For statewide agency records, start with the Tennessee Bureau of Investigation and, when needed, use its open records request page. For broader criminal-history context, TORIS may help. If the file is really a crash report, use Purchase Tennessee Crash Reports. If the person later moves into state prison custody, TDOC FOIL becomes the stronger search path.

These tools are follow-up paths, not replacements for the county system. Montgomery County already gives users a strong local start through the sheriff site and county government request route.

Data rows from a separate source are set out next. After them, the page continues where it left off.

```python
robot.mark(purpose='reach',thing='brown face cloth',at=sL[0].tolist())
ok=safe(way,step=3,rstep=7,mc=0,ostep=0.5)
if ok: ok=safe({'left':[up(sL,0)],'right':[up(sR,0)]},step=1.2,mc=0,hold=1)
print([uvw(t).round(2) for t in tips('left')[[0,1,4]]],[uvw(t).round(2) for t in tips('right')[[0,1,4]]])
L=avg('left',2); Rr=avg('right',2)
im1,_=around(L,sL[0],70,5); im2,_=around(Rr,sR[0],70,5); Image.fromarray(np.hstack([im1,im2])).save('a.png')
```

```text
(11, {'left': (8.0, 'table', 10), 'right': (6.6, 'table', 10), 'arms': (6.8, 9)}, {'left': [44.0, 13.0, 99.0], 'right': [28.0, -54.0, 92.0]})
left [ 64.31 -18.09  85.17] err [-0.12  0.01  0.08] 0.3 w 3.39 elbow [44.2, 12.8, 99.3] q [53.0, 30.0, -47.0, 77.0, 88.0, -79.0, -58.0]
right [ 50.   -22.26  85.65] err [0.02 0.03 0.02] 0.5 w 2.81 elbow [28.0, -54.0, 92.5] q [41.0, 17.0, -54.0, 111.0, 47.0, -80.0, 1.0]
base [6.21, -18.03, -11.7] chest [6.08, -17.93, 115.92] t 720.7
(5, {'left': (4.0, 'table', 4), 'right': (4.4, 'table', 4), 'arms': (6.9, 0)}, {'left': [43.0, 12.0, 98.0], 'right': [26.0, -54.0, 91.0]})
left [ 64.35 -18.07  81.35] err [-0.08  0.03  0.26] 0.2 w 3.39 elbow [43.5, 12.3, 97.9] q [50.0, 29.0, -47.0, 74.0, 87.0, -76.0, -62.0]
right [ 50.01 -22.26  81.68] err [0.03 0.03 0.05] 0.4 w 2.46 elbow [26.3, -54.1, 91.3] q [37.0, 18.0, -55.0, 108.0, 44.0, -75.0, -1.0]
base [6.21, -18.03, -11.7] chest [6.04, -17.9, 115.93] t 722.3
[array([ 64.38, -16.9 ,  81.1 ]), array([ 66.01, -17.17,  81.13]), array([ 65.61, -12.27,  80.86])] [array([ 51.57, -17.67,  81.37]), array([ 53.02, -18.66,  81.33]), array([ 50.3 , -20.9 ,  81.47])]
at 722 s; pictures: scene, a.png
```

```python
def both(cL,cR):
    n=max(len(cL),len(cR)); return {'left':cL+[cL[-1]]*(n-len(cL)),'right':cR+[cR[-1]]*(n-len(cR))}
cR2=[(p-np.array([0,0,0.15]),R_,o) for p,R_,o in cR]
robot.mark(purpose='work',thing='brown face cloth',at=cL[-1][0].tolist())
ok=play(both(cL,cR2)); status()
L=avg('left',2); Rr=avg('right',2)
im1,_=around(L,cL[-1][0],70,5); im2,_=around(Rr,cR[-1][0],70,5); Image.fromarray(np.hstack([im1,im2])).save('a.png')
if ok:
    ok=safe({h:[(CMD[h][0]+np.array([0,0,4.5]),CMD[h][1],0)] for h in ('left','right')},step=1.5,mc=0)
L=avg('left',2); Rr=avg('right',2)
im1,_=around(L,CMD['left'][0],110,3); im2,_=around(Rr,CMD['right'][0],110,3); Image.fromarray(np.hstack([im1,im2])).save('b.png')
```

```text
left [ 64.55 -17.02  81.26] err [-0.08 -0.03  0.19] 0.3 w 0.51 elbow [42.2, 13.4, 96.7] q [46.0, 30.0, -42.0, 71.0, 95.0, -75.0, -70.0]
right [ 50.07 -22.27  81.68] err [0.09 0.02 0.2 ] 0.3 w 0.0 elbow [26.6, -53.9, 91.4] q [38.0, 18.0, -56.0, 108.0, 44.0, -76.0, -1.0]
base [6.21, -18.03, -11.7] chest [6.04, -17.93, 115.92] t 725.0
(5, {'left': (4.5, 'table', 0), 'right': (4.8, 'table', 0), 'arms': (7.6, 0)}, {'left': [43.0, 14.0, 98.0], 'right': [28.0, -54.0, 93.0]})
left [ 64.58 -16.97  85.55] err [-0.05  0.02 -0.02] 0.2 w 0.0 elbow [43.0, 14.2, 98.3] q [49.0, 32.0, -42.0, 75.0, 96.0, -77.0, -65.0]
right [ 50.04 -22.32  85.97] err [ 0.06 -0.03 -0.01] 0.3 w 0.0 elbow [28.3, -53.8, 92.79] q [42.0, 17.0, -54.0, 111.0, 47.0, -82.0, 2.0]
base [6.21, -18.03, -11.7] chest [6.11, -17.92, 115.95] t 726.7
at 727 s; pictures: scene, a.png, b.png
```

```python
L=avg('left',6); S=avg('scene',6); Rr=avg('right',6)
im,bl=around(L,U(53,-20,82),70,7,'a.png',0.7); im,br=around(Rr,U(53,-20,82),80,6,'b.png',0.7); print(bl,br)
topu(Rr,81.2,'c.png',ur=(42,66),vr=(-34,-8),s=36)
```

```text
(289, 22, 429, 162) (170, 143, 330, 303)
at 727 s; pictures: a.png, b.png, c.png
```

Montgomery County Police Records Next Steps

The best Montgomery County Police Records workflow is direct. Start with the official sheriff site for the jail roster and warrant search. Use the sheriff office or jail on Commerce Street for current custody or warrant questions. Then move to the county public-records coordinator at Millennium Plaza when you need a formal copy or review of the record. Use Tennessee courts, TBI, crash records, FOIL, or VineLink only after the county path points you there or the record has clearly moved beyond county control.

Clarksville is the county seat, and Montgomery County covers a large population and a wide geographic area. That makes specific requests even more important. A full name, booking date, agency name, or event date will usually get better results than a broad request for everything tied to one person.